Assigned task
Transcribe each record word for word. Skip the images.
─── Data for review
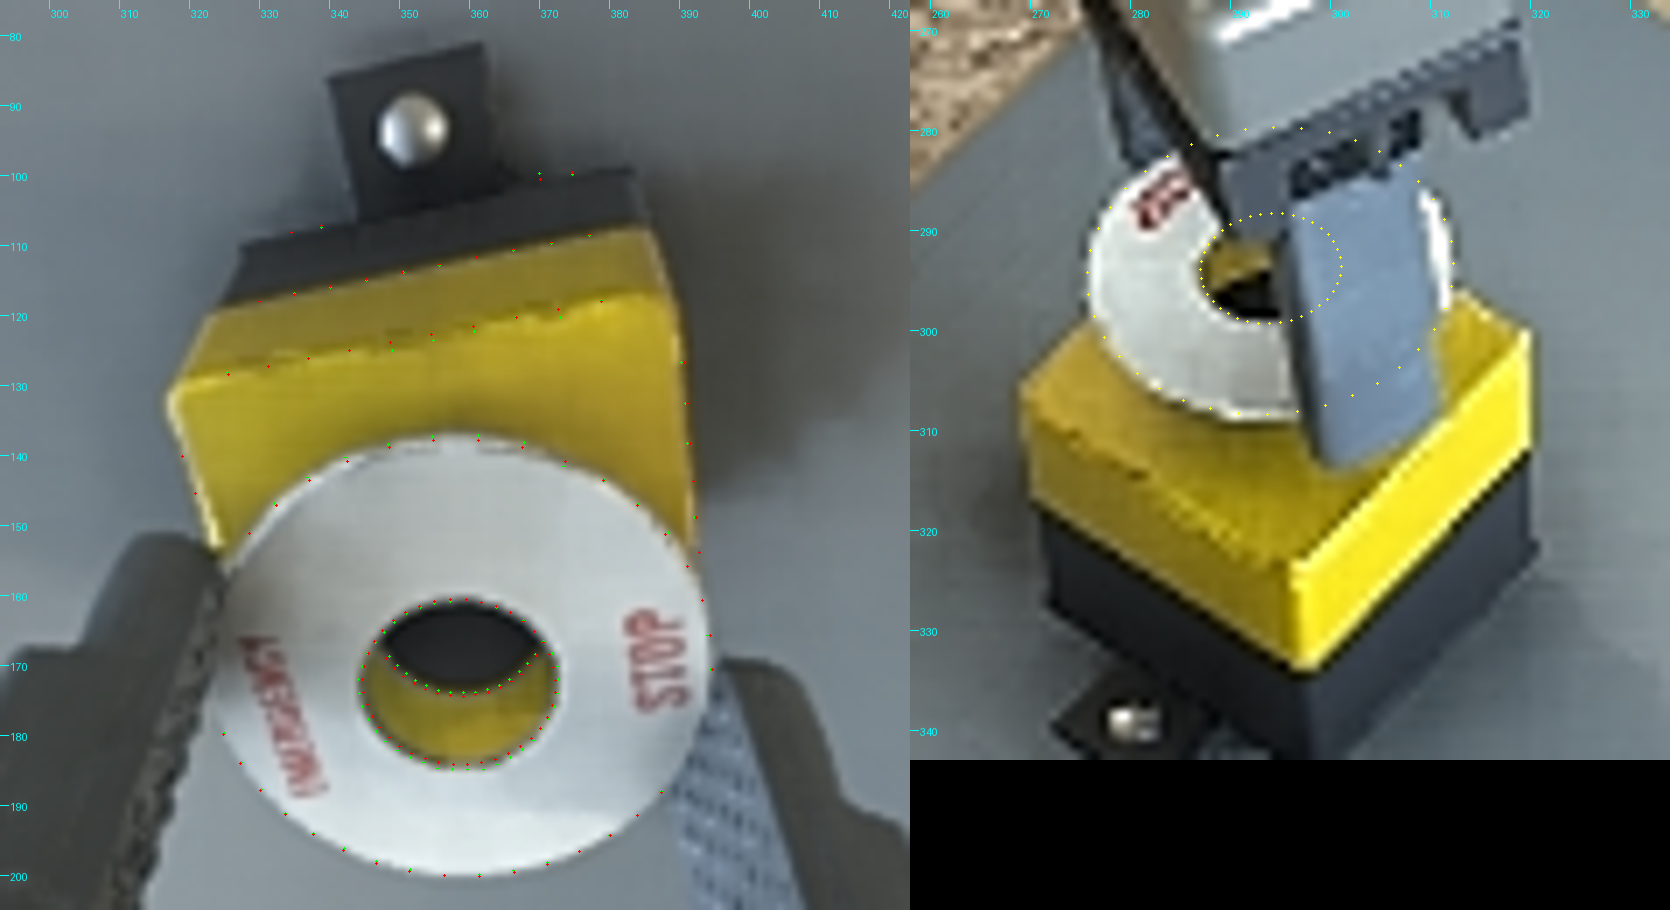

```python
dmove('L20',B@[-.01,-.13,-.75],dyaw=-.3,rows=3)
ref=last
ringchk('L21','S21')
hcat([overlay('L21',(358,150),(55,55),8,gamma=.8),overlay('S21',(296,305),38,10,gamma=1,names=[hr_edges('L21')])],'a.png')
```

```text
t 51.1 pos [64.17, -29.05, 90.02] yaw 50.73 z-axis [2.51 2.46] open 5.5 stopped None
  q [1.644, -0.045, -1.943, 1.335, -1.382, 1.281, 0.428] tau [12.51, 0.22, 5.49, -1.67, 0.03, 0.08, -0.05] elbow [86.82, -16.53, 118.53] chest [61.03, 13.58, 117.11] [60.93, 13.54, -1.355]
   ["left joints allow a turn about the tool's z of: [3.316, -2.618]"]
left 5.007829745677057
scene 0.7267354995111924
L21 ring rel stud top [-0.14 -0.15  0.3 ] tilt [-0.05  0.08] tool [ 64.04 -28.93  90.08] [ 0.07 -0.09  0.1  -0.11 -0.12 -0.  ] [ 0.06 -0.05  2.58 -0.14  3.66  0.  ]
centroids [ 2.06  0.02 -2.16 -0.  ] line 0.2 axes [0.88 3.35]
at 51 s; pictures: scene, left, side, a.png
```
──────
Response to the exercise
```python
dmove('L20',B@[-.01,-.13,-.75],dyaw=-.3,rows=3)
ref=last
ringchk('L21','S21')
hcat([overlay('L21',(358,150),(55,55),8,gamma=.8),overlay('S21',(296,305),38,10,gamma=1,names=[hr_edges('L21')])],'a.png')
```

```text
t 51.1 pos [64.17, -29.05, 90.02] yaw 50.73 z-axis [2.51 2.46] open 5.5 stopped None
  q [1.644, -0.045, -1.943, 1.335, -1.382, 1.281, 0.428] tau [12.51, 0.22, 5.49, -1.67, 0.03, 0.08, -0.05] elbow [86.82, -16.53, 118.53] chest [61.03, 13.58, 117.11] [60.93, 13.54, -1.355]
   ["left joints allow a turn about the tool's z of: [3.316, -2.618]"]
left 5.007829745677057
scene 0.7267354995111924
L21 ring rel stud top [-0.14 -0.15  0.3 ] tilt [-0.05  0.08] tool [ 64.04 -28.93  90.08] [ 0.07 -0.09  0.1  -0.11 -0.12 -0.  ] [ 0.06 -0.05  2.58 -0.14  3.66  0.  ]
centroids [ 2.06  0.02 -2.16 -0.  ] line 0.2 axes [0.88 3.35]
at 51 s; pictures: scene, left, side, a.png
```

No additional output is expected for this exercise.